まず、トリクロロエチレンや。これはハロカーボンで、一般的に工業用溶剤として使われとるんや。
米国国立がん研究所が行ったがんのバイオアッセイの研究では、トリクロロエチレンへの曝露は動物で発がん性があることが示されたんや。マウスでは肝臓がん、ラットでは腎臓がんを引き起こすんや。
トリクロロエチレンの健康リスクは広範に研究されとるんや。米国科学アカデミーは、トリクロロエチレンへの曝露による発がんリスクや他の潜在的な健康被害の証拠が強化されたと結論づけたんや。
米国環境保護庁(EPA)は、トリクロロエチレンへの曝露に関連する健康影響について、科学的知見の現状のレビューを後援したんや。
これはIARCのグループ1の発がん物質や。工業用溶剤としてよく使われとるから、水の流出で一般的な汚染物質になっとるんや。今後はこれへの曝露を最小限に抑えられることを願うで。これはAランクに入れとくわ。

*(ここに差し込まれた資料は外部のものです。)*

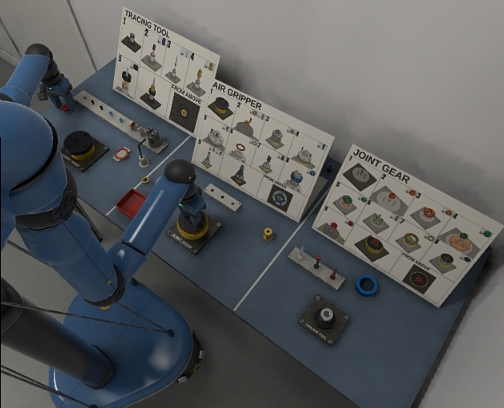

最後やけど重要なのがビニルクロリドや。この無色の化合物は、ポリ塩化ビニル(PVC)としても知られるビニルの製造に重要なモノマーなんや。ビニルレコードを持っとる人は、ポリ塩化ビニルのことやね。これに気づくのに随分時間がかかったわ。
ビニルクロリドは既知のヒト発がん物質で、まれな肝臓がんを引き起こすんや。また、まれな血管肉腫や脳腫瘍、肺腫瘍、悪性の造血リンパ系腫瘍のリスクも高めるんや。
これも別のIARCのグループ1の発がん物質や。モノマーの周りで作業しとると、このまれな肝臓がんになる可能性があるんや。
肝臓のまれながんってことは、発生率は比較的低いってことを示唆しとるんやないかな。だから、モノマーのビニルクロリドの周りで作業せん限り、おそらくあまり曝露されることはないはずや。
さて、これで日常生活で曝露される可能性のある様々な発がん物質について議論する、興味深い動画になったと思うで。ワシは公衆衛生に関わるトピックを取り上げるのが好きやし、今後もこれに似たような動画をもっと作りたいと思っとるんや。
視聴してくれてありがとう。ええ一日を過ごしてな。